De Mexicaanse grondwet van 1857 is een niet meer in gebruik zijnde grondwet van Mexico. De grondwet werd aangenomen op 5 februari1857 en werd in 1913 buiten werking gesteld. De grondwet van 1857 had een duidelijk liberaal karakter.
De grondwet van 1857 verving de Mexicaanse grondwet van 1824, die al sinds 1853 door dictator Antonio López de Santa Anna buiten werking was gesteld. De liberale leiders van de Revolutie van Ayutla die Santa Anna omver hadden geworpen zagen in dat de grondwet van 1824 niet effectief was, en besloten daarom een nieuwe op te stellen.
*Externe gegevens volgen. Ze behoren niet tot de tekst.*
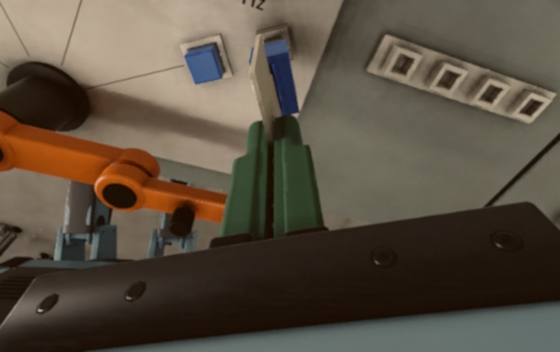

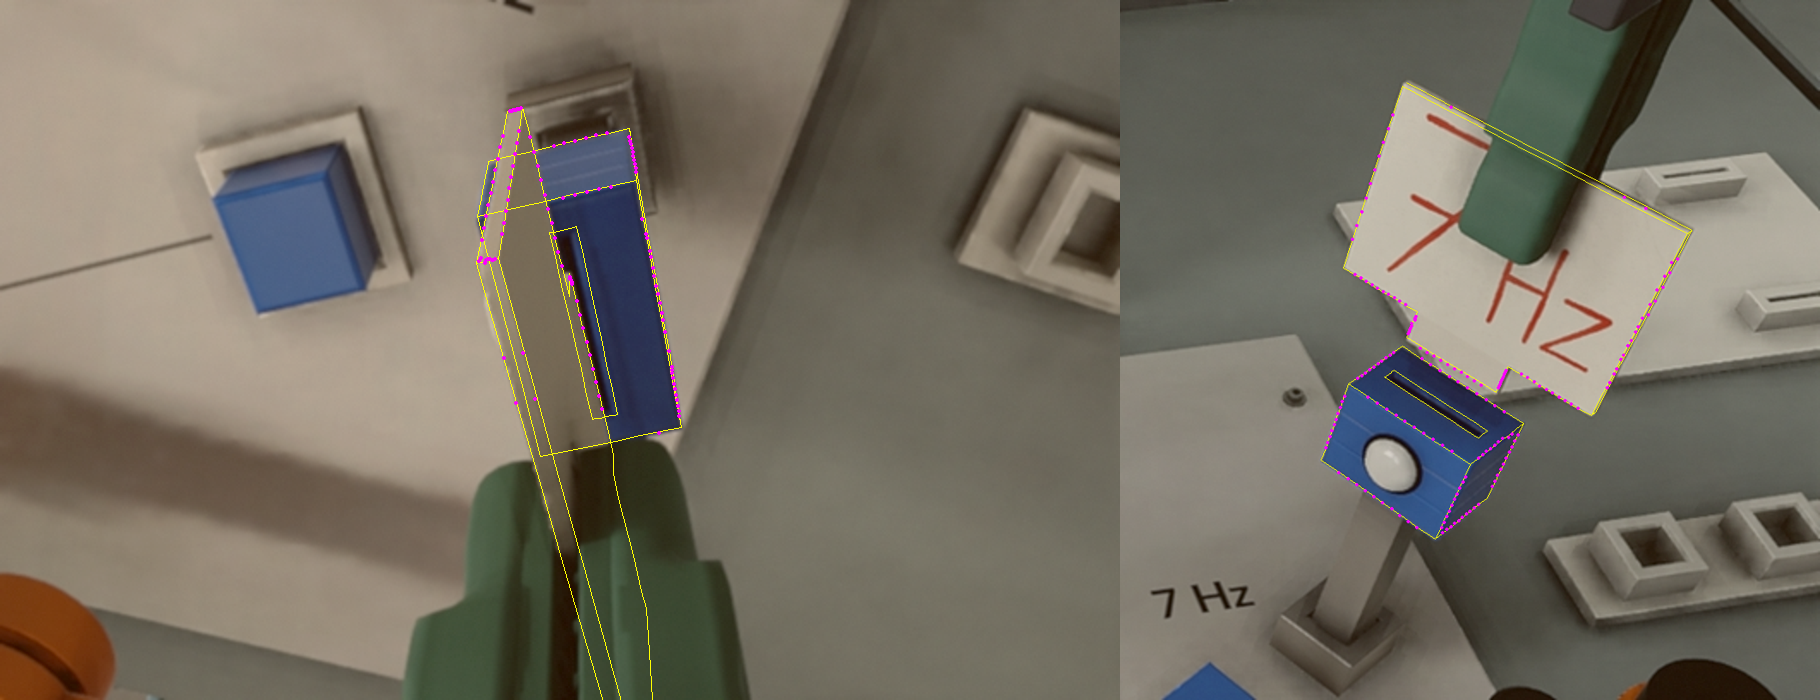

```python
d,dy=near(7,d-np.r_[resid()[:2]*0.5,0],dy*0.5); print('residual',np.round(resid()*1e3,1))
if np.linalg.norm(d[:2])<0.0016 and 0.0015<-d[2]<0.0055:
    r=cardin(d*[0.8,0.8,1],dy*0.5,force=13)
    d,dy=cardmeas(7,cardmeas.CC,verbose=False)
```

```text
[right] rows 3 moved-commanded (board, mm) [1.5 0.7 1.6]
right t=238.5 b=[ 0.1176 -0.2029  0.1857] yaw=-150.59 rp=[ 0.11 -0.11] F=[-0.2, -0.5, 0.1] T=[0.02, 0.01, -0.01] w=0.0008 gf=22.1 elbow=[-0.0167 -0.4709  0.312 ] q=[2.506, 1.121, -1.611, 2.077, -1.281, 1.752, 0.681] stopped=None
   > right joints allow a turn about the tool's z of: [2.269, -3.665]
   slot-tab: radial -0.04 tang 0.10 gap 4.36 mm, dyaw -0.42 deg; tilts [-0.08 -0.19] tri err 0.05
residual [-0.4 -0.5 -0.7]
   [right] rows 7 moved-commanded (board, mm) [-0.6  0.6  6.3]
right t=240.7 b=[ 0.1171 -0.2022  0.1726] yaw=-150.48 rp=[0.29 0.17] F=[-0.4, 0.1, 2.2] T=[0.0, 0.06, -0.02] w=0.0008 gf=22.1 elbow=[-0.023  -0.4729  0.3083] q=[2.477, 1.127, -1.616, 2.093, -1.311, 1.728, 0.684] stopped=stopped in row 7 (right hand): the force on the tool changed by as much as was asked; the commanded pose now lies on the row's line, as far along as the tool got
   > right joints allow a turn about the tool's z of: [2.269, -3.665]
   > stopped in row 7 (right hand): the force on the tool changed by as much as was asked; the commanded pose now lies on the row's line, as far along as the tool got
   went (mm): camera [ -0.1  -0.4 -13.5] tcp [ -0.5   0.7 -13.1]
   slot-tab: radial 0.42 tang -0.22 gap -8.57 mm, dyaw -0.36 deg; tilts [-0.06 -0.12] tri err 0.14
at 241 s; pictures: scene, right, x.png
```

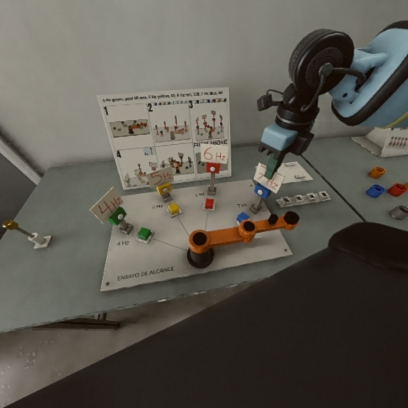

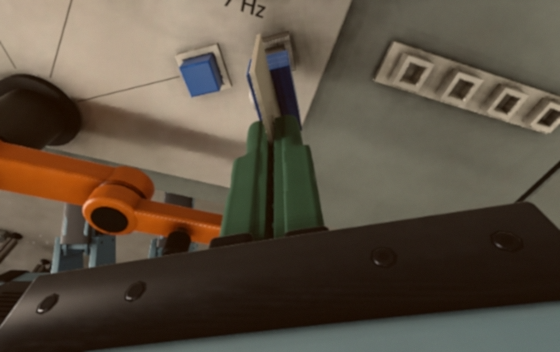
De grondwet werd getekend door president Ignacio Comonfort en vicepresident Benito Juárez en dreef de tegenstellingen tussen conservatieven en liberalen hoger op. In november leden de liberalen een verkiezingsnederlaag waarna een politieke crisis ontstond, culminerend in de staatsgreep van Tacubaya, waarbij de conservatieven de macht grepen en Comonfort naar hen overliep. De hieropvolgende hervormingsoorlog duurde drie jaar en eindigde met een liberale overwinning in januari 1861. In de hierna volgende Franse interventie in Mexico kreeg president Juárez verregaande volmachten, zodat pas bij de definitieve liberale overwinning in 1867 de grondwet volledig operationeel werd. In de praktijk werden tijdens het Porfiriaat veel van de vrijheden die grondwettelijk werden vastgelegd met de voeten getreden, en was Mexico tot het uitbreken van de Mexicaanse Revolutie nog slechts in naam een democratie. In 1911 werd dictator Porfirio Díaz verdreven en Francisco I. Madero tot president gekozen. Dit democratisch intermezzo duurde echter maar kort. In februari 1913 pleegde generaal Victoriano Huerta een staatsgreep waarbij hij Madero afzette en vermoordde. Enkele maande na diens machtsovername trok Huerta de grondwet in.